West Virginia drivers who cause an accident because they were using a cellphone may be easier to identify if law enforcement adopts a device called the textalyzer. Fatal motor vehicle accidents are on the rise, and in 2016, around 40,000 people died in traffic accidents. Experts believe that phone distractions are partly to blame, but it can be difficult to identify this as the cause of an accident. Drivers may not be forthcoming about the reason for the accident, and law enforcement might not be permitted to examine phones without a warrant.
This was the case for the founder of an advocacy group that has helped develop the textalyzer. His 19-year-old son died in an accident in which the driver was texting, but the driver told police afterward that he had dozed off at the wheel. It was six months later that the father was able to get a subpoena for the driver’s phone records and found he had been texting at the time of the accident.

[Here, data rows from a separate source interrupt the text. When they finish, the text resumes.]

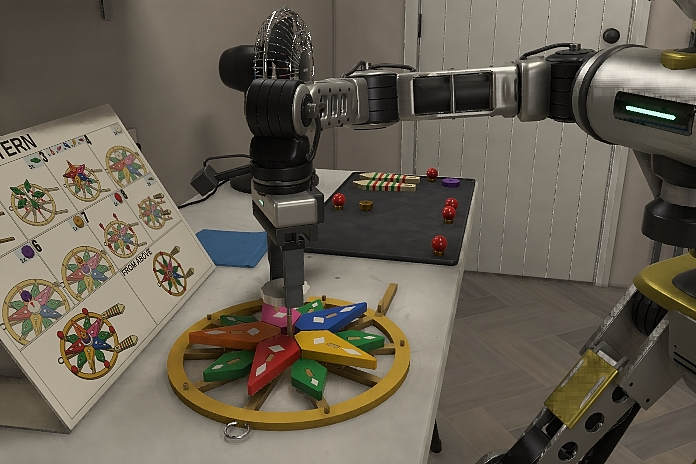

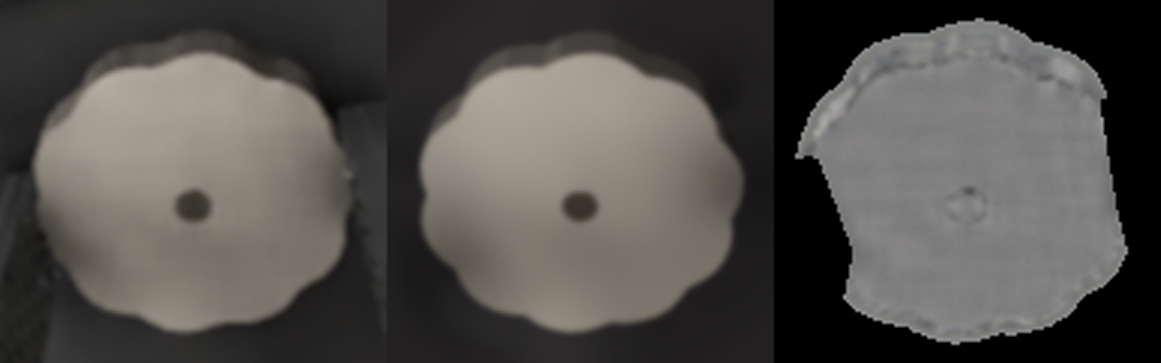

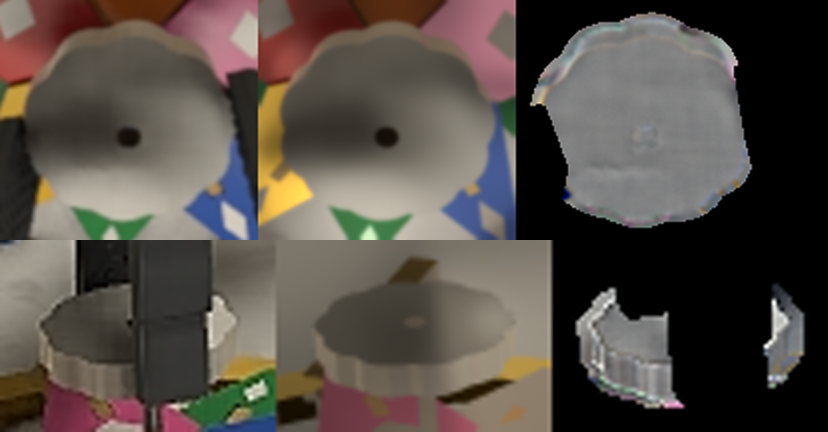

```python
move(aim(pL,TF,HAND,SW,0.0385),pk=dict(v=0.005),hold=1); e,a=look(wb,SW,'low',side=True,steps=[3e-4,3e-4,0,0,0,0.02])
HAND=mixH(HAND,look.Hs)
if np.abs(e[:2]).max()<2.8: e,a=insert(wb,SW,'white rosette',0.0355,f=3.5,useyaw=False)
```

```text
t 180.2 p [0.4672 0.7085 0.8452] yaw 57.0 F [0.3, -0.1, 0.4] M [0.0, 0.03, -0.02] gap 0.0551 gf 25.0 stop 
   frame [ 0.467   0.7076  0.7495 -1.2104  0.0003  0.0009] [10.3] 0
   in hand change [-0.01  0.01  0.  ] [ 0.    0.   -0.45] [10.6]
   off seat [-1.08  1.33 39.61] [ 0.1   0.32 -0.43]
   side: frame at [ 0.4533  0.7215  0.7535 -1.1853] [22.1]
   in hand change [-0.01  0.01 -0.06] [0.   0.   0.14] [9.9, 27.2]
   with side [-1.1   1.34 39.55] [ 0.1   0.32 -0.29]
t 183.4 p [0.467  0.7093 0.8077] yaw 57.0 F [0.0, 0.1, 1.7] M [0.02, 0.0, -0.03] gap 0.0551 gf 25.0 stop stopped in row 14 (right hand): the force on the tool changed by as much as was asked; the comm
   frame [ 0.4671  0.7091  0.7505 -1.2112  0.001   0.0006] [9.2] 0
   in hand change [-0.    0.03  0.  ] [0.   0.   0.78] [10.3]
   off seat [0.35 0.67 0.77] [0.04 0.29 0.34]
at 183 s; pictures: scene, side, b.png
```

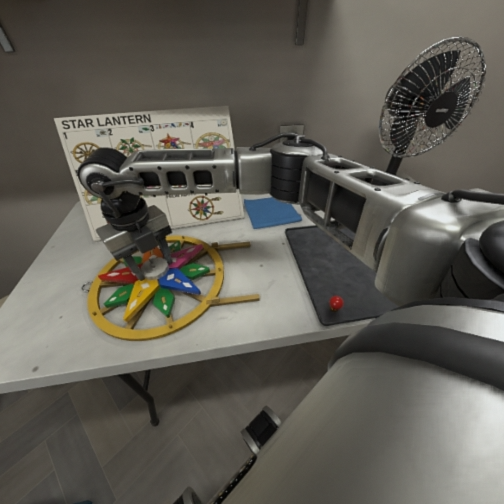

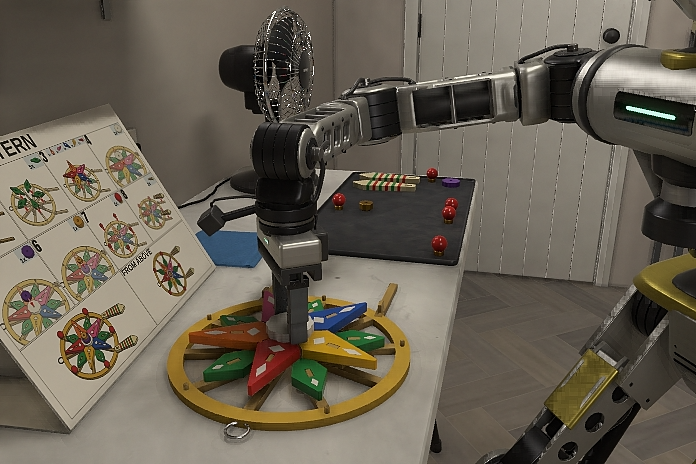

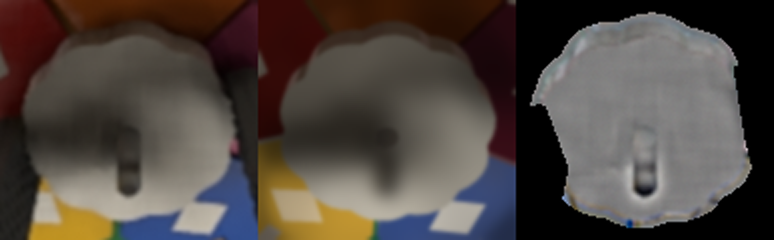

Privacy advocates have raised concerns about the device, but one engineer says that it will only obtain information about what a driver was doing in the last few moments and will not download content. Several states are already considering its use.
People who are seriously injured in a car crash caused by the negligence of another driver may wonder what recourse they have if they are offered too little in compensation. They might think that they cannot prevail in a civil lawsuit against the driver if there were no criminal charges file, but this is the case, as the burden of proof on the plaintiff in a personal injury action is lower than that on a prosecutor in a criminal case.